KIEW. Nachdem der ukrainische Präsident Wolodymyr Selenskyj am späten gestrigen Abend die Bevölkerung in dramatischen Worten gewarnt hatte, Russland werde in der Nacht zum Sturm auf Kiew ansetzen, hat es in der zurückliegenden Nacht tatsächlich heftige Kämpfe in und um die ukrainische Hauptstadt gegeben. Die Lage bleibt allerdings unübersichtlich; viele Informationen sind nicht verifizierbar.
Wie die Frankfurter Allgemeine Zeitung berichtet, rückten die russischen Truppen von Nordwesten und Nordosten auf Kiew vor. Laut dem Nachrichtensender n-tv gab es am Stadtrand von Kiew Schüsse und Kämpfe. Russische Truppen griffen ein Heizkraftwerk am rechten Ufer des Dnjepr im äußersten Nordosten der Hauptstadt an. Es gab weitere Berichte über Schüsse und Explosionen am rechten Dnjepr-Ufer. Der ukrainische Journalist Illia Ponomarenko berichtete von „extrem schweren Kämpfen“ in der Nähe des Kiewer Zoos. Die ukrainische Armee erklärte, einen russischen Angriff auf eine ihrer Stellungen auf der Siegesstraße, einer Hauptverkehrsader von Kiew, abgewehrt zu haben.

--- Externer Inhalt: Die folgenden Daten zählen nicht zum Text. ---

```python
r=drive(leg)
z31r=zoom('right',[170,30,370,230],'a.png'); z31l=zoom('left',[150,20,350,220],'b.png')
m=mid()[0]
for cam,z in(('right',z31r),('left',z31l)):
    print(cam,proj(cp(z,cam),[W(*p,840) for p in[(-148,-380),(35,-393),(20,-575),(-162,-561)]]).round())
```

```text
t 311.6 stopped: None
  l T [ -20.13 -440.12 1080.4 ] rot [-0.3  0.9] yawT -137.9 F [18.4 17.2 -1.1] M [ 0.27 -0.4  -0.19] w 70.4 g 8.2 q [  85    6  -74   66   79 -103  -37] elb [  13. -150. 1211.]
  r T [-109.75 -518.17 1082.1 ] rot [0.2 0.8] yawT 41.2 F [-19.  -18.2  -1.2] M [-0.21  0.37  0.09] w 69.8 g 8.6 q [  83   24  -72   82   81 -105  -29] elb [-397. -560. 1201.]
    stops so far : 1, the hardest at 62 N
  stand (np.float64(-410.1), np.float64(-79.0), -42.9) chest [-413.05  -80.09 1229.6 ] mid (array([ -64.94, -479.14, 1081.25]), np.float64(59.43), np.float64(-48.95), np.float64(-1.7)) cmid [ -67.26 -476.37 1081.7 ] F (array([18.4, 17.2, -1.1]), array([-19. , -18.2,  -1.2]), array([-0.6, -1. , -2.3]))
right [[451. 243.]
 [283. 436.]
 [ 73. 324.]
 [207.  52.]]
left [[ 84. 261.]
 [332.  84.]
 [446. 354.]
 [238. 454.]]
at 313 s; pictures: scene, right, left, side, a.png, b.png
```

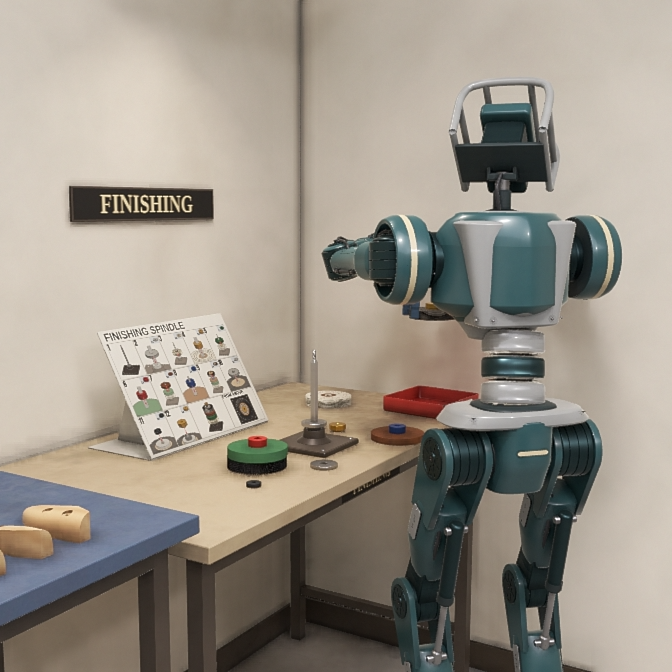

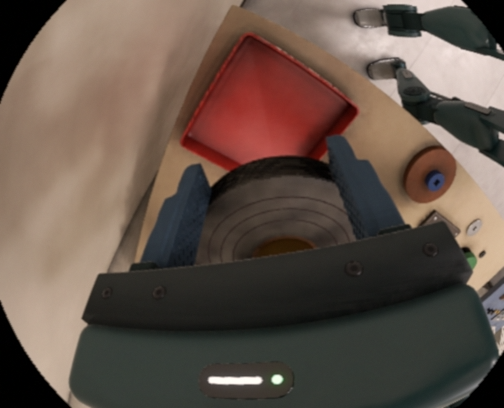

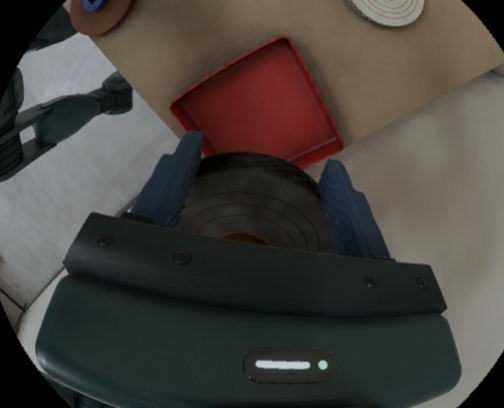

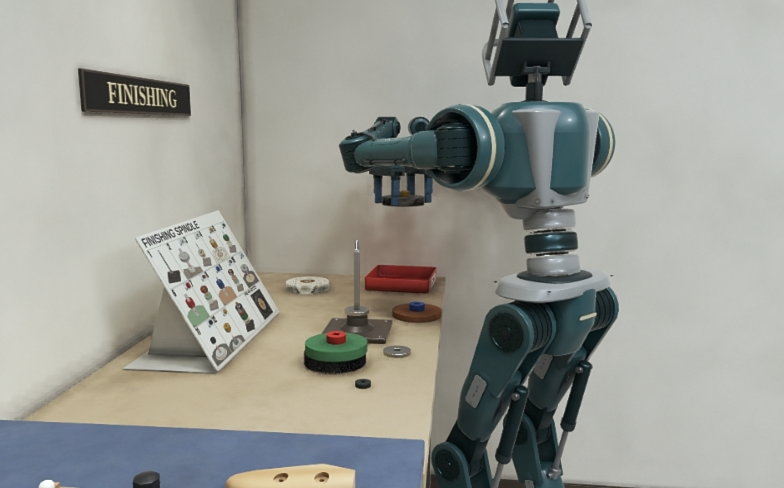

Russische Fallschirmjäger versuchten nach FAZ-Angaben, einen Luftwaffenstützpunkt in der 37.000-Einwohner-Stadt Wassylkiw, ca. 30 Kilometer südlich von Kiew, einzunehmen. Sie sollen auf heftigen Widerstand gestoßen sein. Auch der Nachrichtensender CNN berichtet von massiven Kämpfen in Wassylkiw. Unter Berufung auf die Bürgermeisterin berichtet CNN, es habe rund 200 Tote gegeben. Ferner waren nach CNN-Angaben um ca. 4.45 Uhr Schüsse in der Nähe des Stadtzentrums von Kiew zu hören. Eine Reuters-Reporterin hatte zuvor gemeldet, vom Stadtzentrum aus sei Artilleriefeuer zu hören.
Von russischer Seite wurde gemeldet, dass Truppen in Asow am Asowschen Meer gelandet und die Kleinstadt Melitopol ohne Widerstand eingenommen hätten. Der staatlichen ukrainischen Nachrichtenagentur Ukrinform zufolge sind kleine Gruppen russischer Soldaten in die Stadt eingedrungen und versuchen, wichtige Infrastruktur zu besetzen. Der in Polen ansässige Nachrichtenkanal Nexta meldet, dass die ukrainische Luftabwehr in der Millionenstadt Odessa am schwarzen Meer zu Feuern begonnen habe.
Unterdessen ist der Versuch, den russischen Angriff auf die Ukraine im Sicherheitsrat der Vereinten Nationen zu verurteilen am Veto Russlands gescheitert. China enthielt sich. Nach den USA, der EU, dem Vereinigten Königreich und Kanada kündigte auch Australien in der Nacht Sanktionen gegen Russland an. Die Ukraine bat derweil den Internationalen Währungsfonds (IWF) um Finanzhilfen.